Freakaloin 01-29-2013 10:58 AM

I know. I forgot to leave a little excess with the felt. I also had a larger than expected gap above door and added a 1x4(after I sheathed). Gap is still rather large :(

http://imageshack.us/a/img13/764/imageprz.jpg

joecaption 01-29-2013 11:20 AM

Is the jamb on the door at least even with the face of the sheathing?
Make sure to at least use vinyl brick mould on the outside to prevent any rot.
I do see one huge issue, that patio never should have been pored that high.
Now there's sure to be water getting in under that threshold and would not be surprized if there was not already some wall, bottom plate damage, or rim joist damage.
Code calls for sheathing and thresholds to be no closer then 4" to grade.
If there's room enough I'd try and slide in some coil stock or flashing between the slab and the wall.

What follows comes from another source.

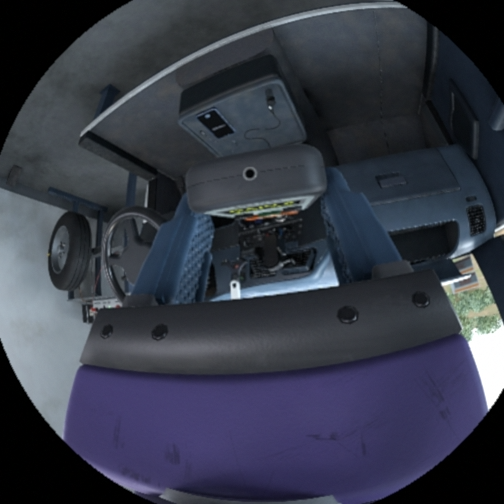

That door needed to flashed something like this or there's going to be some problums later on.
http://www.bing.com/images/search?q=...lectedIndex=91

oh'mike 01-29-2013 11:28 AM

Just so you don't feel to bad---French doors---really any double door---are a big challenge even for a very experienced installer-----and those doors don't look like ones with the fancy adjustable hinges that allow for some play in the install---

Freakaloin 01-29-2013 11:37 AM

This is an old half converted car port. Water was an issue and I had to replace the base plates to the wall because the were rotten. I added a gutter and replaced flat roof. If needed I will smash that concrete out!

oh'mike 01-29-2013 11:47 AM

Cutting in a channel drain in front of the doors might actually be something to do------

HomeSealed 01-29-2013 04:56 PM

Simple check (as Joe alluded to) is to check the reveals and make sure that the slabs sit flush with each other and the jambs. That will give you a great idea of whether or not everything is plumb and level. If it is, you can putz around with little things here and there to make it operate more smoothly, but you'll have your work cut out for you because it could very well be a "loose" factory assembly, or some component slightly out of spec. You didn't mention what type of door it was, but this is often the case with cheaper doors. Even high-grade french door units can be VERY finicky to install.